Сварить такое целебное мыло — хлопотная работа. Пепел из лесных палок и сожженного зелья сеешь сквозь сито в широкое корыто. Потом смачиваешь его крещенской водой и мешаешь до тех пор, пока не станет валким. Сгребаешь в кучу и сверху делаешь углубление. В него кладешь известь, которая потихоньку гасится влажностью. Извести добавляется вполовину меньше, чем золы. Когда она превратится в порошок, месиво обливается водой и охлаждается сутки. Из него стечет первая крепкая щелочь. Ее я наливаю в котел и нагреваю до кипения. Затем добавляю всякие ошметки жира, шкуры и кости, которые оставляет Марковций. После этого доливаю щелочь послабее.
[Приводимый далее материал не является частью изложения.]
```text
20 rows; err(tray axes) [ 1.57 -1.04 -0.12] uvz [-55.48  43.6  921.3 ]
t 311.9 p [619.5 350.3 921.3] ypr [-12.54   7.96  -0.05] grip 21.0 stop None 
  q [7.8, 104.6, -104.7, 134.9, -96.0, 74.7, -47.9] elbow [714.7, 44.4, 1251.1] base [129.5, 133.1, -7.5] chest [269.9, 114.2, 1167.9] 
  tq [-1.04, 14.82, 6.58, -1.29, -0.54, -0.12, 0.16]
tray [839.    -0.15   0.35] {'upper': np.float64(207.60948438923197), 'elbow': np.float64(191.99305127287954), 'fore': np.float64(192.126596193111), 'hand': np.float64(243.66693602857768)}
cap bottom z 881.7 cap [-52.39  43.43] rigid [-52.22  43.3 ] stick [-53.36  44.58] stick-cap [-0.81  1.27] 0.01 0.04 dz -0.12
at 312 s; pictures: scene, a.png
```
Варево булькает, пока не загустеет, как студень. Чтобы затвердело, подсыпаю соль. Ядровое мыло вычерпывается, и снова варится, и еще раз солится. Когда дозреет, высыпаю в выстланный полотном лоток, подсыпаю цветы первого покоса. Пускай преет, набираясь запаха. Лишнее осядет на дне, а мыло можно резать на куски и сушить.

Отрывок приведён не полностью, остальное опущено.